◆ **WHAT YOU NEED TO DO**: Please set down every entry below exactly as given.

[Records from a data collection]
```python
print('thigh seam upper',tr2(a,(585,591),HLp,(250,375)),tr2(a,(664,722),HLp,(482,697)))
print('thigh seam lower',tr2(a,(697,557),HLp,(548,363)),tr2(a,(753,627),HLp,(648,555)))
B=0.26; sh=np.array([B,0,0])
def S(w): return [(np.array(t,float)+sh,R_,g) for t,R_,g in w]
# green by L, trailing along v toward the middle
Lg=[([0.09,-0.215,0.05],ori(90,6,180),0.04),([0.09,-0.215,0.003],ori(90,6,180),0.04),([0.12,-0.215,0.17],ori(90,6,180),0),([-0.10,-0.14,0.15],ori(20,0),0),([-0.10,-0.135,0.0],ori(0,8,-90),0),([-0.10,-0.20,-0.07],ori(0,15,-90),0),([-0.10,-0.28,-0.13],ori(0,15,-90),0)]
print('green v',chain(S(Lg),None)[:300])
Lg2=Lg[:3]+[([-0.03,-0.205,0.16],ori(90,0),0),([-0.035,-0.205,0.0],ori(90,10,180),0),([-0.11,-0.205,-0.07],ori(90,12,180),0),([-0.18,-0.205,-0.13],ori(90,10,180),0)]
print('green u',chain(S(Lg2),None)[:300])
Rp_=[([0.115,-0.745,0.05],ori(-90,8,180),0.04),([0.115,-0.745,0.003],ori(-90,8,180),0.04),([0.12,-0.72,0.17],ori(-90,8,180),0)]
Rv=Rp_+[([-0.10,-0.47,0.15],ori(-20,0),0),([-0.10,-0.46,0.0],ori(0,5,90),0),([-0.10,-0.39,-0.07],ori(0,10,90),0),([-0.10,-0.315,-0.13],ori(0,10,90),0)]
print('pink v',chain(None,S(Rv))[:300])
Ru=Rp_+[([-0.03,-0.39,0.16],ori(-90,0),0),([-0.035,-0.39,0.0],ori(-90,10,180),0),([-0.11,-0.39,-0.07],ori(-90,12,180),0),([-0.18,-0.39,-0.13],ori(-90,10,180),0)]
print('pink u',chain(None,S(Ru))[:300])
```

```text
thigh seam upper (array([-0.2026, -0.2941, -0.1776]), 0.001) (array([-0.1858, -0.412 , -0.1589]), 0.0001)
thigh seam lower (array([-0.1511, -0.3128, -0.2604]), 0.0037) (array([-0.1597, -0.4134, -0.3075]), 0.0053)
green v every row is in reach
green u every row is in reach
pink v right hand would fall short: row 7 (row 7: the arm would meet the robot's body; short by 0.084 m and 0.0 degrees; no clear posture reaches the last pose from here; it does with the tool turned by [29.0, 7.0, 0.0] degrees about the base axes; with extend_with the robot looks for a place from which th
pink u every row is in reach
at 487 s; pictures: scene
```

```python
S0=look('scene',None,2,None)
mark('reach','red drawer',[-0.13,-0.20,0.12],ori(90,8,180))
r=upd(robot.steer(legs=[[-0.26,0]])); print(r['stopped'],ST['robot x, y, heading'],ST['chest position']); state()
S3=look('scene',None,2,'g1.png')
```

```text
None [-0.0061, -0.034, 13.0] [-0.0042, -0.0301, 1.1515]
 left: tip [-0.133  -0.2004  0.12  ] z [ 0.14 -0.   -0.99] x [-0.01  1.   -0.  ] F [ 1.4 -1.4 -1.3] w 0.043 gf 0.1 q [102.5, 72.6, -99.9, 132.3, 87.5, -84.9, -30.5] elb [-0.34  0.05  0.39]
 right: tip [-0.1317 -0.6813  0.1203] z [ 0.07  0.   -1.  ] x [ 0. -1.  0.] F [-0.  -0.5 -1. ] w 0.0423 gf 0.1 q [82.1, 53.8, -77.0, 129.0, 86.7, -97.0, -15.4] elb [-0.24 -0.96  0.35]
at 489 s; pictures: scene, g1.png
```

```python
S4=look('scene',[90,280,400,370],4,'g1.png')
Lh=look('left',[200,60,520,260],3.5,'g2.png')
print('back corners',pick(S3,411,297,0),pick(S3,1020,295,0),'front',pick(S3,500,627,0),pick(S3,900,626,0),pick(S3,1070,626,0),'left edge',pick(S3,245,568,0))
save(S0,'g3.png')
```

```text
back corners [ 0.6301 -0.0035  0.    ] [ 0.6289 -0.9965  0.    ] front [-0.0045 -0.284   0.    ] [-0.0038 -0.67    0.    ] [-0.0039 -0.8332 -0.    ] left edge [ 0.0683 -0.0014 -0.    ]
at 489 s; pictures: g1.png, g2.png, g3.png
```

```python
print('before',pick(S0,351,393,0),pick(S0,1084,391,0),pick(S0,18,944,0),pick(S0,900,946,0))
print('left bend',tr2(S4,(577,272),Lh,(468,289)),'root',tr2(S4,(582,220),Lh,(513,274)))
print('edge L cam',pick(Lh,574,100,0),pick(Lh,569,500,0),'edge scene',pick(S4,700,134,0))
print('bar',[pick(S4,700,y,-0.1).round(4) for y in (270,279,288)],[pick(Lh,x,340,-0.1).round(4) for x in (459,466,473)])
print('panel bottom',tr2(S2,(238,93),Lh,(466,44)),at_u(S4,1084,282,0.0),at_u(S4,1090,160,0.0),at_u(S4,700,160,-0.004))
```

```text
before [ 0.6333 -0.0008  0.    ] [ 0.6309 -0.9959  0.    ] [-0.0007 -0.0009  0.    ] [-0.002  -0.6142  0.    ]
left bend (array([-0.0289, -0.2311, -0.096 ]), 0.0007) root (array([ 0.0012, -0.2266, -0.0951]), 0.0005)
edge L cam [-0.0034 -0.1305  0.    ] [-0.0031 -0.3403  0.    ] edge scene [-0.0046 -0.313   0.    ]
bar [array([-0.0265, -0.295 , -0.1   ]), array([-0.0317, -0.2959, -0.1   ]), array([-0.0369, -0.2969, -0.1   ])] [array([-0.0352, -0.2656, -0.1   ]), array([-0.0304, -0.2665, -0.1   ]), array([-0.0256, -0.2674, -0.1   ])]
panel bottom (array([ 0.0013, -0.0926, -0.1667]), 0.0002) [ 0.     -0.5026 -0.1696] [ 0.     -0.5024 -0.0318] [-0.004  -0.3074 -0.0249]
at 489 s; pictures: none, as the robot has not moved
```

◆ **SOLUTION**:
```python
print('thigh seam upper',tr2(a,(585,591),HLp,(250,375)),tr2(a,(664,722),HLp,(482,697)))
print('thigh seam lower',tr2(a,(697,557),HLp,(548,363)),tr2(a,(753,627),HLp,(648,555)))
B=0.26; sh=np.array([B,0,0])
def S(w): return [(np.array(t,float)+sh,R_,g) for t,R_,g in w]
# green by L, trailing along v toward the middle
Lg=[([0.09,-0.215,0.05],ori(90,6,180),0.04),([0.09,-0.215,0.003],ori(90,6,180),0.04),([0.12,-0.215,0.17],ori(90,6,180),0),([-0.10,-0.14,0.15],ori(20,0),0),([-0.10,-0.135,0.0],ori(0,8,-90),0),([-0.10,-0.20,-0.07],ori(0,15,-90),0),([-0.10,-0.28,-0.13],ori(0,15,-90),0)]
print('green v',chain(S(Lg),None)[:300])
Lg2=Lg[:3]+[([-0.03,-0.205,0.16],ori(90,0),0),([-0.035,-0.205,0.0],ori(90,10,180),0),([-0.11,-0.205,-0.07],ori(90,12,180),0),([-0.18,-0.205,-0.13],ori(90,10,180),0)]
print('green u',chain(S(Lg2),None)[:300])
Rp_=[([0.115,-0.745,0.05],ori(-90,8,180),0.04),([0.115,-0.745,0.003],ori(-90,8,180),0.04),([0.12,-0.72,0.17],ori(-90,8,180),0)]
Rv=Rp_+[([-0.10,-0.47,0.15],ori(-20,0),0),([-0.10,-0.46,0.0],ori(0,5,90),0),([-0.10,-0.39,-0.07],ori(0,10,90),0),([-0.10,-0.315,-0.13],ori(0,10,90),0)]
print('pink v',chain(None,S(Rv))[:300])
Ru=Rp_+[([-0.03,-0.39,0.16],ori(-90,0),0),([-0.035,-0.39,0.0],ori(-90,10,180),0),([-0.11,-0.39,-0.07],ori(-90,12,180),0),([-0.18,-0.39,-0.13],ori(-90,10,180),0)]
print('pink u',chain(None,S(Ru))[:300])
```

```text
thigh seam upper (array([-0.2026, -0.2941, -0.1776]), 0.001) (array([-0.1858, -0.412 , -0.1589]), 0.0001)
thigh seam lower (array([-0.1511, -0.3128, -0.2604]), 0.0037) (array([-0.1597, -0.4134, -0.3075]), 0.0053)
green v every row is in reach
green u every row is in reach
pink v right hand would fall short: row 7 (row 7: the arm would meet the robot's body; short by 0.084 m and 0.0 degrees; no clear posture reaches the last pose from here; it does with the tool turned by [29.0, 7.0, 0.0] degrees about the base axes; with extend_with the robot looks for a place from which th
pink u every row is in reach
at 487 s; pictures: scene
```

```python
S0=look('scene',None,2,None)
mark('reach','red drawer',[-0.13,-0.20,0.12],ori(90,8,180))
r=upd(robot.steer(legs=[[-0.26,0]])); print(r['stopped'],ST['robot x, y, heading'],ST['chest position']); state()
S3=look('scene',None,2,'g1.png')
```

```text
None [-0.0061, -0.034, 13.0] [-0.0042, -0.0301, 1.1515]
 left: tip [-0.133  -0.2004  0.12  ] z [ 0.14 -0.   -0.99] x [-0.01  1.   -0.  ] F [ 1.4 -1.4 -1.3] w 0.043 gf 0.1 q [102.5, 72.6, -99.9, 132.3, 87.5, -84.9, -30.5] elb [-0.34  0.05  0.39]
 right: tip [-0.1317 -0.6813  0.1203] z [ 0.07  0.   -1.  ] x [ 0. -1.  0.] F [-0.  -0.5 -1. ] w 0.0423 gf 0.1 q [82.1, 53.8, -77.0, 129.0, 86.7, -97.0, -15.4] elb [-0.24 -0.96  0.35]
at 489 s; pictures: scene, g1.png
```

```python
S4=look('scene',[90,280,400,370],4,'g1.png')
Lh=look('left',[200,60,520,260],3.5,'g2.png')
print('back corners',pick(S3,411,297,0),pick(S3,1020,295,0),'front',pick(S3,500,627,0),pick(S3,900,626,0),pick(S3,1070,626,0),'left edge',pick(S3,245,568,0))
save(S0,'g3.png')
```

```text
back corners [ 0.6301 -0.0035  0.    ] [ 0.6289 -0.9965  0.    ] front [-0.0045 -0.284   0.    ] [-0.0038 -0.67    0.    ] [-0.0039 -0.8332 -0.    ] left edge [ 0.0683 -0.0014 -0.    ]
at 489 s; pictures: g1.png, g2.png, g3.png
```

```python
print('before',pick(S0,351,393,0),pick(S0,1084,391,0),pick(S0,18,944,0),pick(S0,900,946,0))
print('left bend',tr2(S4,(577,272),Lh,(468,289)),'root',tr2(S4,(582,220),Lh,(513,274)))
print('edge L cam',pick(Lh,574,100,0),pick(Lh,569,500,0),'edge scene',pick(S4,700,134,0))
print('bar',[pick(S4,700,y,-0.1).round(4) for y in (270,279,288)],[pick(Lh,x,340,-0.1).round(4) for x in (459,466,473)])
print('panel bottom',tr2(S2,(238,93),Lh,(466,44)),at_u(S4,1084,282,0.0),at_u(S4,1090,160,0.0),at_u(S4,700,160,-0.004))
```

```text
before [ 0.6333 -0.0008  0.    ] [ 0.6309 -0.9959  0.    ] [-0.0007 -0.0009  0.    ] [-0.002  -0.6142  0.    ]
left bend (array([-0.0289, -0.2311, -0.096 ]), 0.0007) root (array([ 0.0012, -0.2266, -0.0951]), 0.0005)
edge L cam [-0.0034 -0.1305  0.    ] [-0.0031 -0.3403  0.    ] edge scene [-0.0046 -0.313   0.    ]
bar [array([-0.0265, -0.295 , -0.1   ]), array([-0.0317, -0.2959, -0.1   ]), array([-0.0369, -0.2969, -0.1   ])] [array([-0.0352, -0.2656, -0.1   ]), array([-0.0304, -0.2665, -0.1   ]), array([-0.0256, -0.2674, -0.1   ])]
panel bottom (array([ 0.0013, -0.0926, -0.1667]), 0.0002) [ 0.     -0.5026 -0.1696] [ 0.     -0.5024 -0.0318] [-0.004  -0.3074 -0.0249]
at 489 s; pictures: none, as the robot has not moved
```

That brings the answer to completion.